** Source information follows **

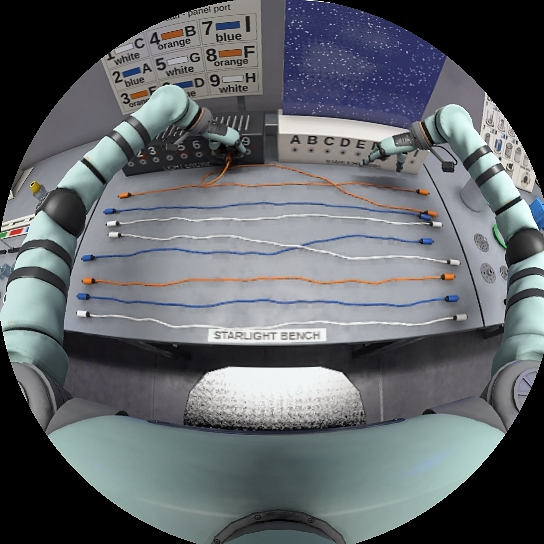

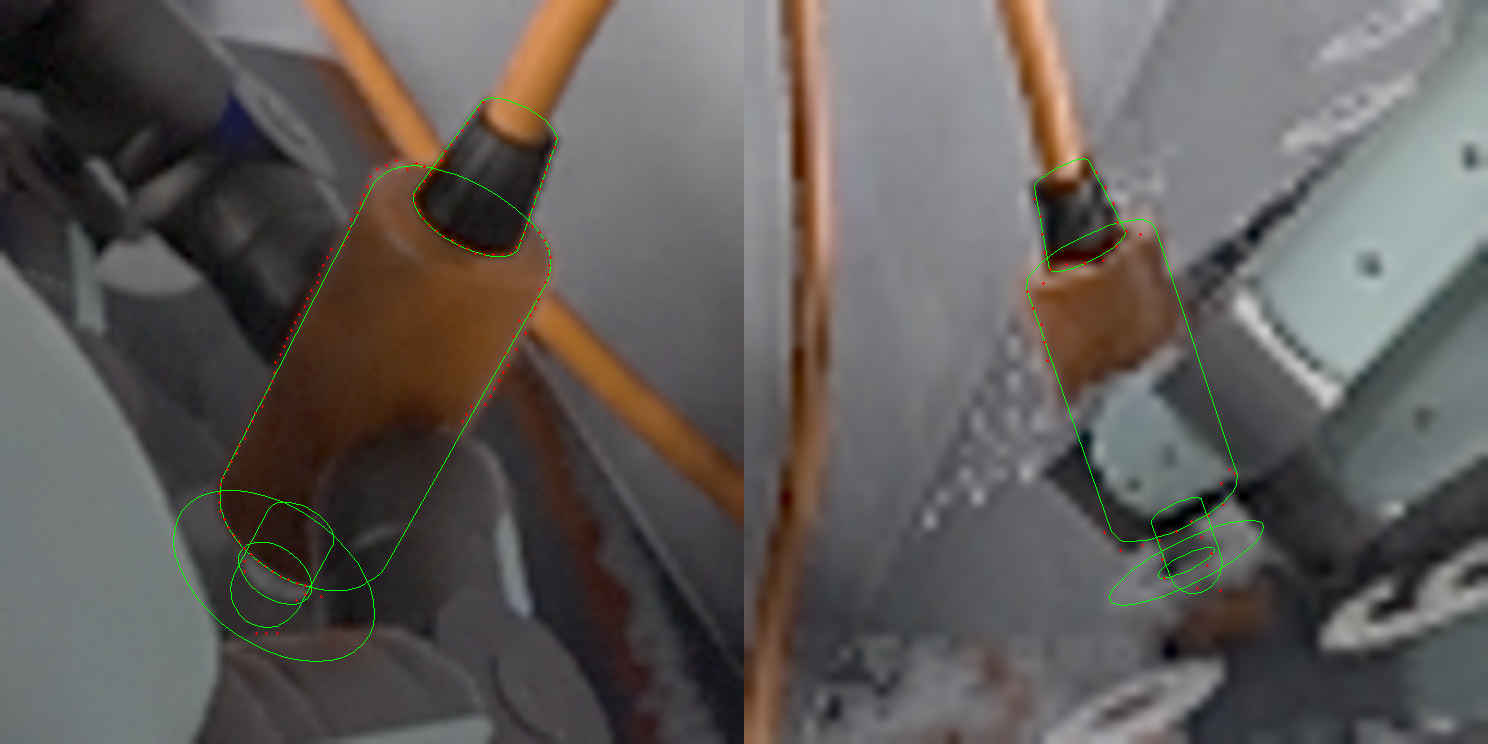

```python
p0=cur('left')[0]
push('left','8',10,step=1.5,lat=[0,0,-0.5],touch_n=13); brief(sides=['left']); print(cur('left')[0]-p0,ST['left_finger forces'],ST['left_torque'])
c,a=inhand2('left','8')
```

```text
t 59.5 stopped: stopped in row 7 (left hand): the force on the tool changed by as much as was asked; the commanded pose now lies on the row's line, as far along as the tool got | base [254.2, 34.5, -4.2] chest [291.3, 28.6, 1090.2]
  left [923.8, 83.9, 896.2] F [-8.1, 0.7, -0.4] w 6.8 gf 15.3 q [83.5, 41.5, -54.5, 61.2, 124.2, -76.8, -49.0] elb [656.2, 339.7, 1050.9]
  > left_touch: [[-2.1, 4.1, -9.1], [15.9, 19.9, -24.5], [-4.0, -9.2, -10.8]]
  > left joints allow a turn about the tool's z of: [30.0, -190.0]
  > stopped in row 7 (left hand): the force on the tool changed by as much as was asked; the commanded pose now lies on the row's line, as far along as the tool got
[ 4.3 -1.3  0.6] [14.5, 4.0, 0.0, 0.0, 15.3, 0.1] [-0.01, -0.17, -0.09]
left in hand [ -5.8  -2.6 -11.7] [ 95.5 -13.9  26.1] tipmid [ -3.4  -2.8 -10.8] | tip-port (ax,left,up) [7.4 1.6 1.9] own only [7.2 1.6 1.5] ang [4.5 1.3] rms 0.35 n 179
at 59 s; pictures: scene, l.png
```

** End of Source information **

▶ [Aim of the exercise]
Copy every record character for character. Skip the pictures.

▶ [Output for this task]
```python
p0=cur('left')[0]
push('left','8',10,step=1.5,lat=[0,0,-0.5],touch_n=13); brief(sides=['left']); print(cur('left')[0]-p0,ST['left_finger forces'],ST['left_torque'])
c,a=inhand2('left','8')
```

```text
t 59.5 stopped: stopped in row 7 (left hand): the force on the tool changed by as much as was asked; the commanded pose now lies on the row's line, as far along as the tool got | base [254.2, 34.5, -4.2] chest [291.3, 28.6, 1090.2]
  left [923.8, 83.9, 896.2] F [-8.1, 0.7, -0.4] w 6.8 gf 15.3 q [83.5, 41.5, -54.5, 61.2, 124.2, -76.8, -49.0] elb [656.2, 339.7, 1050.9]
  > left_touch: [[-2.1, 4.1, -9.1], [15.9, 19.9, -24.5], [-4.0, -9.2, -10.8]]
  > left joints allow a turn about the tool's z of: [30.0, -190.0]
  > stopped in row 7 (left hand): the force on the tool changed by as much as was asked; the commanded pose now lies on the row's line, as far along as the tool got
[ 4.3 -1.3  0.6] [14.5, 4.0, 0.0, 0.0, 15.3, 0.1] [-0.01, -0.17, -0.09]
left in hand [ -5.8  -2.6 -11.7] [ 95.5 -13.9  26.1] tipmid [ -3.4  -2.8 -10.8] | tip-port (ax,left,up) [7.4 1.6 1.9] own only [7.2 1.6 1.5] ang [4.5 1.3] rms 0.35 n 179
at 59 s; pictures: scene, l.png
```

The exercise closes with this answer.